Pelo que falecem, assim, as conclusões I e II da motivação do recurso.
5 – Quanto à arguída convolação do processo de oposição à execução fiscal em processo de impugnação judicial, dispõe o artº 97º, nº 3 da LGT que deverá ordenar-se “a correcção do processo quando o meio usado não for o adequado segundo a lei”.
Por sua vez, estabelece o artº 98º, nº 4 do CPPT que “em caso de erro na forma do processo, este será convolado na forma do processo adequada, nos termos da lei”.
Por outro lado, tem vindo esta Secção do STA a entender que a convolação é admitida sempre desde que não seja manifesta a improcedência ou intempestividade desta, além da idoneidade da respectiva petição para o efeito (vide, por todos, acórdão de 21/6/00, in rec. nº 24.605).

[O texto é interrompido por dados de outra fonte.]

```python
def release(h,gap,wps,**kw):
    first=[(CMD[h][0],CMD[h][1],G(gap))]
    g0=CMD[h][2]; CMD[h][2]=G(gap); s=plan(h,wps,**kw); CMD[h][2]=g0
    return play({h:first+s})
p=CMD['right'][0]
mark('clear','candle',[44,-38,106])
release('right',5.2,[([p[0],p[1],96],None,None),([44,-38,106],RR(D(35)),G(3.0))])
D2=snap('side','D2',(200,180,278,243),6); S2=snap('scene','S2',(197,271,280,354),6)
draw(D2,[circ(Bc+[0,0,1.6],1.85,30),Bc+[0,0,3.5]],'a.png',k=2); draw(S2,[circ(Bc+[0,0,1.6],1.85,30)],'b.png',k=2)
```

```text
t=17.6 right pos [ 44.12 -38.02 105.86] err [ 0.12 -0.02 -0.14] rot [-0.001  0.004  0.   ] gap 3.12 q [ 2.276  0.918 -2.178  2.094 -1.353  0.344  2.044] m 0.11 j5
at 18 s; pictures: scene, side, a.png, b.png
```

No caso dos autos, entendeu o Mmº Juiz “a quo” que, tendo sido invocados pela recorrente, na sua petição inicial, dois fundamentos, sendo um deles próprio da oposição à execução fiscal (ilegitimidade da oponente, por não ser a possuidora dos bens em causa – al. b) do nº 1 do artº 204º do CPPT) e outro de impugnação judicial (falta de notificação da liquidação no prazo de caducidade), não seria possível a convolação da oposição à execução em impugnação judicial, “porque a tal obsta o facto de também haver fundamento para oposição que também carece de ser apreciada e decidida e só nesta e não na outra formas de processo pode ter lugar”, sendo certo que “também obstaculiza a correcção da forma de processo a circunstância de não ser possível partir o processo em dois”, concluindo, assim, pela absolvição da instância da Fazenda Pública por nulidade resultante de erro na forma do processo.
Ora e muito embora a asserção nos pareça correcta, o mesmo já não podemos dizer quanto à referida conclusão.
Com efeito e como escreveu, a este propósito, o Ilustre Conselheiro Jorge Sousa, in CPPT Anotado, 4ª ed., págs. 744 e 745 “em situações deste tipo, havendo uma cumulação de pedidos e ocorrendo erro na forma de processo quanto a um deles, a solução é considerar sem efeito o pedido para o qual o processo não é adequado, como se infere da solução dada a uma questão paralela no n.º 4 do art. 193.º do C.P.C..
Na verdade, refere-se nesta norma, para o caso de cumulação de pedidos substancialmente incompatíveis que “a nulidade subsiste, ainda que um dos pedidos fique sem efeito, por incompetência do tribunal ou por erro na forma de processo”.
Não se estará, decerto, perante um caso aqui directamente enquadrável, pois não haverá cumulação de pedidos substancialmente incompatíveis.
No entanto, nesta norma pressupõe-se que a solução legal para a apresentação de um pedido para o qual o processo é inadequado é a de que ele “fique sem efeito”, prosseguindo o processo para a apresentação do pedido para o qual o processo é adequado.
Por isso, nestes casos, não haverá possibilidade de convolação, por esta pressupor que todo o processo passasse a seguir a tramitação adequada e, nestas situações, tal não poder determinar-se por o processo de oposição ser o adequado à apreciação dos fundamentos invocados para que o processo de oposição é adequado” (Jorge Sousa, in CPPT Anotado, 4º ed., págs. 744 e 745).
Sendo assim, no caso em apreço e pelas razões supra referidas, não é possível a convolação, uma vez que o pedido não pode ser apreciado.
Mas, nem por isso a recorrente vê vedada, definitivamente, a possibilidade da apreciação dessa questão relativa à falta de notificação do tributo no prazo de caducidade e já depois de instaurada a execução, uma vez que poderá, sempre e para o efeito, socorrer-se do disposto no artº 476º do CPC.
Pelo que, falecem, também, as conclusões IV a VII das alegações da recorrente.
6 – Nestes termos e com este fundamento, acorda-se em negar provimento ao presente recurso.
Custas pelo recorrente, fixando-se a procuradoria em 1/6.
Lisboa, 18 de Janeiro de 2006. – Pimenta do Vale (relator) – Vítor Meira – Baeta de Queiroz (com a declaração de que confirmaria a sentença pelos fundamentos que dela constam).